Healthy Holiday Eating: 5 Tips to Maintain Good Habits
Healthy holiday eating doesn’t mean dieting or not enjoying your favorite seasonal foods. With all the tasty dishes and events and parties, it may seem impossible not to gain 10 pounds. Don’t fret! Travelers can indulge in their feast favorites and maintain their current weight. And once it’s all over, everyone will feel better knowing they practiced healthy habits. Here are five tips to help maintain weight while enjoying holiday meals.
5 Healthy Holiday Eating Tips for Travelers
Don’t Skip Meals
As tempting as it seems to skip meals to leave room for holidays feasts, this causes overeating. Before going to a holiday gathering, snack on something healthy and filling. Some options include: raw veggies, protein or granola bars, bananas and oranges, whole-grain cereals, or a few slices of low-fat meats, such as chicken.
These foods will curb your appetite and prevent overeating. Try to also keep it light for other meals. For example, if attending a dinner event, eat a light breakfast and lunch.
Practice Portion Control
Dressings, gravy, casseroles, breads and desserts. As delicious as they all look, portion control is everything. However, you can have it all. Limit portions by serving one spoonful or cutting a serving size in half.
Instead of having a whole buttered role, cut it in half. Substitute a heaping spoonful of casserole for a regular size – think a ¼-cup serving.

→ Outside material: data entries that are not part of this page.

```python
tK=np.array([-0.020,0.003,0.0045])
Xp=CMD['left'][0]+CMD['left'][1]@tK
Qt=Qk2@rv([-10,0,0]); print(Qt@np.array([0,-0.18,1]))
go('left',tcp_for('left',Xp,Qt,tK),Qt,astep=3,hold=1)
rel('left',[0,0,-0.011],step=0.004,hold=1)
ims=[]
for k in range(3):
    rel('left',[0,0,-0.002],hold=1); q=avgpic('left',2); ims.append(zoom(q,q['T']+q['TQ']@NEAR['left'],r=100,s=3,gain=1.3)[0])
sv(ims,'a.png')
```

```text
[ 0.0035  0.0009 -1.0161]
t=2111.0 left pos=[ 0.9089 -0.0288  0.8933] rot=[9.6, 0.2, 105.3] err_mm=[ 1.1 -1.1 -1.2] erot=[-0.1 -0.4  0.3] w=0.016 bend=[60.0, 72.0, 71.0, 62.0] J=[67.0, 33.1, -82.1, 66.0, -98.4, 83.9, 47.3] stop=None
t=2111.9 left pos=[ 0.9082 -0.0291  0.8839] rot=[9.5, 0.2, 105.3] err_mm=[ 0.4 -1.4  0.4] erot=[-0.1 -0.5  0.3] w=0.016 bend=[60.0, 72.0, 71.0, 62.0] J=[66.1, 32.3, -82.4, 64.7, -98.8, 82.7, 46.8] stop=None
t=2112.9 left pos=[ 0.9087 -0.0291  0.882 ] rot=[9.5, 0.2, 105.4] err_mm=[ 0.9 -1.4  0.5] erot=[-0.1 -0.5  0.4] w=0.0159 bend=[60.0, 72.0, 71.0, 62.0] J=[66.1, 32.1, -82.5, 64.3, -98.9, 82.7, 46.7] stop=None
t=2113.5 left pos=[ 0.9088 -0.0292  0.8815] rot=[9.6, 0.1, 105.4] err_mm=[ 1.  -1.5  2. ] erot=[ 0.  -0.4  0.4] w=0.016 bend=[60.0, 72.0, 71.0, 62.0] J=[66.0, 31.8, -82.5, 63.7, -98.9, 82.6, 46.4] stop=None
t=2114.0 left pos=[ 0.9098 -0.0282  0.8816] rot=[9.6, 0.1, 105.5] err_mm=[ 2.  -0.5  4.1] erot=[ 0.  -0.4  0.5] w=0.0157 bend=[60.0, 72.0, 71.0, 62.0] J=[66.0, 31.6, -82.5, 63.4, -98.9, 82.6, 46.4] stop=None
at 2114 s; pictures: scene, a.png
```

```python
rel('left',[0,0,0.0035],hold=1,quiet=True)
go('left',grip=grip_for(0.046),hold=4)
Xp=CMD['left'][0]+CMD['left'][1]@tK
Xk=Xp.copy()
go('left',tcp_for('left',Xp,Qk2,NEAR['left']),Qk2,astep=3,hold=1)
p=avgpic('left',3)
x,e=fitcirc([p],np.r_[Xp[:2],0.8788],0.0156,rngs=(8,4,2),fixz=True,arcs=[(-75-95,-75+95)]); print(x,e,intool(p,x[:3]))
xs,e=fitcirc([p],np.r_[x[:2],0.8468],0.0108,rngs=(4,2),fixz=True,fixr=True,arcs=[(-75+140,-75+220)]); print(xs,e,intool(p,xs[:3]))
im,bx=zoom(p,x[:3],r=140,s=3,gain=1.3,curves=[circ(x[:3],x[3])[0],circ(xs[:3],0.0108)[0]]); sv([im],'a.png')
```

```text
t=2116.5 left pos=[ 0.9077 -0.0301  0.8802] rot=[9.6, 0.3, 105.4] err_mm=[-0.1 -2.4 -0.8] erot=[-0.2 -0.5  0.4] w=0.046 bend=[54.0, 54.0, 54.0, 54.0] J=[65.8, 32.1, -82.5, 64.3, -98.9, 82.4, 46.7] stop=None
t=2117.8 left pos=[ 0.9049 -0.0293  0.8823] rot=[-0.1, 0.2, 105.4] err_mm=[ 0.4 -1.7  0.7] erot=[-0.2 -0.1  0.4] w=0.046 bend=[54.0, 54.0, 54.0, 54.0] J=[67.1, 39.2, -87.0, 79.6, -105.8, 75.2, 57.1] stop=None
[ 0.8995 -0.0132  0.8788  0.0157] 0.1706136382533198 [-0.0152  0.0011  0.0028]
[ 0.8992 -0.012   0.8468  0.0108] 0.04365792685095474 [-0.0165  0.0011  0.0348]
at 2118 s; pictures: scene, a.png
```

If sampling every dessert, cut servings in half as well.
Another way to limit portions is to pick favorites first. After eating the favorites, wait 15 to 20 minutes to digest, then go back for seconds if still hungry. If there’s something you missed, ask for the recipe and make it at home.
Work in Exercise
Exercise helps burn unwanted calories. There are two effective approaches to working in exercise during the holidays. First, if you regularly workout, then stay on routine. To accommodate the holiday schedule, change the time of day or length of the workout. Try working out for 15 minutes twice a day, instead of a straight 30-minute routine.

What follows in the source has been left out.